Dismissal for economic reasons after a transfer of undertaking

26 March 2026

Terminating an employment contract by an employer on the grounds of a transfer of undertaking is not possible because of the statutory prohibition on dismissal. But what if, after the transfer of undertaking, it appears that the employee’s position does not exist with the transferee?

In this case, the employee had worked for 30 years for a franchisee of the Jumbo supermarket chain in a unique role. The franchisee, i.e. the employer, sold its business (via Jumbo Nederland B.V.) to Maripaan Groep B.V., a larger franchisee operating seventeen Jumbo supermarkets. After the takeover, it became apparent that the employee’s role could not be integrated into the new organisation and was also redundant.
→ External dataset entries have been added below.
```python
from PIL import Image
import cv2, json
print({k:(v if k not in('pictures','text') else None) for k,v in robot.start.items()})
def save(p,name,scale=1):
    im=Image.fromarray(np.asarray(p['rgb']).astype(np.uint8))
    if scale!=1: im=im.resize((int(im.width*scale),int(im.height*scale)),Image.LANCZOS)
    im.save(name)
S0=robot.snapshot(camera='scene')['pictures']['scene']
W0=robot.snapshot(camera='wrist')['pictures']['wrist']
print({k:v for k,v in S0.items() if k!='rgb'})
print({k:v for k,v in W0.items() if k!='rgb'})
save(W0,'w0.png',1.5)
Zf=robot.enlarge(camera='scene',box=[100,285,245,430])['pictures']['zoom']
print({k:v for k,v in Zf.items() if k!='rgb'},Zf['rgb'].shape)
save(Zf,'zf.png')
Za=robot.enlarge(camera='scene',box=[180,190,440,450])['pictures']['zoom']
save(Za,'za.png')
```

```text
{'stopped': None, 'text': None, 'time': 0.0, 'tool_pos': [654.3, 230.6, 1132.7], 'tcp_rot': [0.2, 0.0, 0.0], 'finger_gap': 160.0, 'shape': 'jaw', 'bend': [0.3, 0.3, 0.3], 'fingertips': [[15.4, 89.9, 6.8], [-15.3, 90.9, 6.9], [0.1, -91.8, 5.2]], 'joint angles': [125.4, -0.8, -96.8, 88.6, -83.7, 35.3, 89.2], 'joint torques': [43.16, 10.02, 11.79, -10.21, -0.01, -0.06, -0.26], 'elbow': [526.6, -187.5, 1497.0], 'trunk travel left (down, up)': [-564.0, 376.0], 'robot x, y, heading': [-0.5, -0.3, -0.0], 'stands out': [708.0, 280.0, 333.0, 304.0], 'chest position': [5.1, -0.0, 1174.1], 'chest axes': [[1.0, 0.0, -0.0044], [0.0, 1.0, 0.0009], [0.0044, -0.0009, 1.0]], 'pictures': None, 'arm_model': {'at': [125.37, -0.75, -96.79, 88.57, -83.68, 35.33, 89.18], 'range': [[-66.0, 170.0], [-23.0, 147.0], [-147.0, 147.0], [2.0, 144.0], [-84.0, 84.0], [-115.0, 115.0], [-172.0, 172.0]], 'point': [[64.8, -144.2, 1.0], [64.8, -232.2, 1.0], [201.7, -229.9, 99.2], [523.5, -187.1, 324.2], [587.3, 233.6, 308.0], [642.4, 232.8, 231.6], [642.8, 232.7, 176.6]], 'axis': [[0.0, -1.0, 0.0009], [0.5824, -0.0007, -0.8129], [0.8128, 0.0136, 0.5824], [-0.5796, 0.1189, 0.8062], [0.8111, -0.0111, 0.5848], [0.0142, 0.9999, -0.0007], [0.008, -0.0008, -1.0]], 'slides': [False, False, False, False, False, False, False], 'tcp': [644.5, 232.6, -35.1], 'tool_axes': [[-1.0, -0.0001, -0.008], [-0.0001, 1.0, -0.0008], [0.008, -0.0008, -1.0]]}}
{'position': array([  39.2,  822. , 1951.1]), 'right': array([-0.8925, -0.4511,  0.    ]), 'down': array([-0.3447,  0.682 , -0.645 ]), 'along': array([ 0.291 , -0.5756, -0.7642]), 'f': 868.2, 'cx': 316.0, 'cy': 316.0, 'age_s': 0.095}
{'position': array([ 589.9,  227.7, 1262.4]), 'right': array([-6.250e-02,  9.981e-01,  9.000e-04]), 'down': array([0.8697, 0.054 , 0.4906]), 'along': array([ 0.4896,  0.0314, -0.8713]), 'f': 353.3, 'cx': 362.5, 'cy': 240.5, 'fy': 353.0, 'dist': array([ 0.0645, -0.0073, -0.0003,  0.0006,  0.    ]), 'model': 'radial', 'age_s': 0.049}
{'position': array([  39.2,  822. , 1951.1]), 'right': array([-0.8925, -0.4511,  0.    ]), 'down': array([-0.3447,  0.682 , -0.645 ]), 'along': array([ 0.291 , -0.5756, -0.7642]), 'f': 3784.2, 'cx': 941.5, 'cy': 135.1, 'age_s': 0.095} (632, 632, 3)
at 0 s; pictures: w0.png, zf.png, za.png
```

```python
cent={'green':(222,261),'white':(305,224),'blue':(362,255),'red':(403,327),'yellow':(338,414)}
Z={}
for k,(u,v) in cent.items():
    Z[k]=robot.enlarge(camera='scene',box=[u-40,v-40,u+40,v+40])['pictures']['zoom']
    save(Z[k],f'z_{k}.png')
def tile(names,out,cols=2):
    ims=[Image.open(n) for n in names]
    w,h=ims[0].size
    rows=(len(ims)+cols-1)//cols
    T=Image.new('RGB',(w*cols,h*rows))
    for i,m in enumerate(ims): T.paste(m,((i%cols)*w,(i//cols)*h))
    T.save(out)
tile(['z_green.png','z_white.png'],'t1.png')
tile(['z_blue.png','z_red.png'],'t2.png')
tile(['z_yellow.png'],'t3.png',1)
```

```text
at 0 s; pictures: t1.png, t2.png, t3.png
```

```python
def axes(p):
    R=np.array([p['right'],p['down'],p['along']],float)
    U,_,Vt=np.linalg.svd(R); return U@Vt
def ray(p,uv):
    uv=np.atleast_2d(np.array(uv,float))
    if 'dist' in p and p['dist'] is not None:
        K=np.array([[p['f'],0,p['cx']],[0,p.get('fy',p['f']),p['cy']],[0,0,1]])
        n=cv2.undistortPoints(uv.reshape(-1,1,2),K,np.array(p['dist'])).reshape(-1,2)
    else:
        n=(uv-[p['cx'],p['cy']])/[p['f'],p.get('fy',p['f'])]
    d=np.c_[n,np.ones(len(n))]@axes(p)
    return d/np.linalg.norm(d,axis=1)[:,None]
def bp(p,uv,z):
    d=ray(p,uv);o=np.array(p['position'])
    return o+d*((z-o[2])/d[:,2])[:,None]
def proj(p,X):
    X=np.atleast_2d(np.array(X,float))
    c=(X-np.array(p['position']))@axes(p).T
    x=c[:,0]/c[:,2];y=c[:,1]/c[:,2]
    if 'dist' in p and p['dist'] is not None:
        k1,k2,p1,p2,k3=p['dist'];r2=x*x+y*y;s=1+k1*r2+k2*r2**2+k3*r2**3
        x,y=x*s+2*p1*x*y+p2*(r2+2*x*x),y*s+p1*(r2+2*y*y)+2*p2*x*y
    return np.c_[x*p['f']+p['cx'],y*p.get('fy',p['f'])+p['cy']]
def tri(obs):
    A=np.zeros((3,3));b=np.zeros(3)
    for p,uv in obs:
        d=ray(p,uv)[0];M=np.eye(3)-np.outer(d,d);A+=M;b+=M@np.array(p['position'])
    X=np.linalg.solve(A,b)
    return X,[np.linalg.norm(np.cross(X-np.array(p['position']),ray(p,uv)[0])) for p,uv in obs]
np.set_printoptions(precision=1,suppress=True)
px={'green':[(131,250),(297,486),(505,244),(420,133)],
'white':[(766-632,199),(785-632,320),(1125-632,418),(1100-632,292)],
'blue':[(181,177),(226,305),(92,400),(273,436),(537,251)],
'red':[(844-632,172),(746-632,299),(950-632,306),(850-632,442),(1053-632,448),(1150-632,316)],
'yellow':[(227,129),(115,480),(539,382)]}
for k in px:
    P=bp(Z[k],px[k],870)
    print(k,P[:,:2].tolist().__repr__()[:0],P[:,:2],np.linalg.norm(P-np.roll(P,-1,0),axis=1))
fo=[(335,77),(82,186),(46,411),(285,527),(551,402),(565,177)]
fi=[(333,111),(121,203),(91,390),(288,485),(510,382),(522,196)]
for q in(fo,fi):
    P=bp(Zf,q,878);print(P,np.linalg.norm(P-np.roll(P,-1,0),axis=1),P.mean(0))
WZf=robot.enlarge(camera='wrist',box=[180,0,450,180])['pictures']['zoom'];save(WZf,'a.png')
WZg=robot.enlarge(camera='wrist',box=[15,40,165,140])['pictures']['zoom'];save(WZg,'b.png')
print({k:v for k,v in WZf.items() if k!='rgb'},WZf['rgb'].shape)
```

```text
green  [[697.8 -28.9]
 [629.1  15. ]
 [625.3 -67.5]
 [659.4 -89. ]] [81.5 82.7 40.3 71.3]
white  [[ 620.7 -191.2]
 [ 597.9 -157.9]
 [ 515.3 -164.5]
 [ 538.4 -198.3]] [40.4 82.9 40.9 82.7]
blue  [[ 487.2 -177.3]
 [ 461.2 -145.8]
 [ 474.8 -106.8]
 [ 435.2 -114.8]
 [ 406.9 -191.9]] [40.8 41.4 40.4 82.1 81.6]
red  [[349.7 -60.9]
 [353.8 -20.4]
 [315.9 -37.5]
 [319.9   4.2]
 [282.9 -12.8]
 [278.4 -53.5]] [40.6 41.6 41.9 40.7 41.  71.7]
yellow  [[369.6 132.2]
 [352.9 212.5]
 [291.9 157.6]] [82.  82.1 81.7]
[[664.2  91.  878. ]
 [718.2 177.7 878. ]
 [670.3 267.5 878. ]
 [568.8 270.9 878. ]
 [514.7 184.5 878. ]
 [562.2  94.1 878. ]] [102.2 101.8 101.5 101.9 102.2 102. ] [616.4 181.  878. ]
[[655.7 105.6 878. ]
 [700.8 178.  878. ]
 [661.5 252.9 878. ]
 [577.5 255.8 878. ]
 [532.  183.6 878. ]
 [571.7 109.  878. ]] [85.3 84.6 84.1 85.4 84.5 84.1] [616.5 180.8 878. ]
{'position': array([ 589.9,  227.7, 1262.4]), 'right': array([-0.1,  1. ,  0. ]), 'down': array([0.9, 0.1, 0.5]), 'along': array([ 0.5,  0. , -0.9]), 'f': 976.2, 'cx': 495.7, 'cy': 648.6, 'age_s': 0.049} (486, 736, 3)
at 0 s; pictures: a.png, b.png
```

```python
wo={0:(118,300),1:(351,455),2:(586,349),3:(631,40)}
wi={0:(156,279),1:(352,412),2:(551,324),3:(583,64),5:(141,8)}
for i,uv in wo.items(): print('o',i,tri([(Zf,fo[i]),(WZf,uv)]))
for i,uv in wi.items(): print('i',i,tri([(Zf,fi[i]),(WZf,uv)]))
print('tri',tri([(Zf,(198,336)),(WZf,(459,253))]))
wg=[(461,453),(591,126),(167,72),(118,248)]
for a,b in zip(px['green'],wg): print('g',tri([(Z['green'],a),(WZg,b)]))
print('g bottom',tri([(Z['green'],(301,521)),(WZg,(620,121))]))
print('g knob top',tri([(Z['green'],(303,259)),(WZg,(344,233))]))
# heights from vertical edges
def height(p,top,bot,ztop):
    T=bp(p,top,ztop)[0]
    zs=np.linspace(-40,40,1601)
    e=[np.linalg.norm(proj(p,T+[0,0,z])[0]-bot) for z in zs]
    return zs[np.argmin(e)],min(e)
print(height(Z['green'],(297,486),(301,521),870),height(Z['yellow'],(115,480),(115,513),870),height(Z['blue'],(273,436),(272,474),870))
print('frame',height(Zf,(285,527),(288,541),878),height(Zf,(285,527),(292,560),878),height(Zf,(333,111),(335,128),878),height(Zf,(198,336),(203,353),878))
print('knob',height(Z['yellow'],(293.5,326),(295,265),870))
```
At the request of the new employer, Maripaan, the subdistrict court terminated the employment contract. The termination was subsequently upheld on appeal. The Court of Appeal held that the elimination of the position was necessary for business-economic reasons in order to achieve a more efficient business operation, and that the prohibition on dismissal in the event of a transfer of undertaking did not stand in the way of that. It was, however, to be expected that the employer would sufficiently substantiate this, since the request for termination followed shortly after the transfer of undertaking. In this case, the employer nevertheless met that threshold, as it demonstrated that an internal review had shown that the employee’s position did not exist within Maripaan and that an alternative position was not possible, partly due to the employee’s limited availability of eight hours per week.

In cassation, the employee complains that the Court of Appeal failed to recognise that, in short, a fully substantiated business-economic dismissal ground alone is insufficient to bypass the prohibition on dismissal. According to the employee, the Court of Appeal should have examined the intrinsic connection between the invoked economic, technical or organisational reasons and the transfer of undertaking.

The Supreme Court considers that, first, it must be assessed whether there is a fully substantiated ground for dismissal, after which the question is whether a prohibition on dismissal prevents any termination. However, the underlying directive regarding the prohibition explicitly states that a transfer of undertaking may not constitute a reason for dismissal, but that it does not preclude dismissals for economic, technical or organisational reasons entailing changes in the workforce. Those economic, technical or organisational reasons may therefore to some extent be related to the transfer of undertaking without automatically triggering the prohibition on dismissal. The Court of Appeal’s judgment sufficiently reflects this view, meaning that the complaint cannot lead to quashing.

In short, this ruling makes clear that the mere fact that there is a transfer of undertaking does not automatically block every business-economic dismissal. However, the closer a business-economic dismissal occurs to the transfer date, the heavier the employer’s duty to provide reasons showing that the two do not have an intrinsic connection.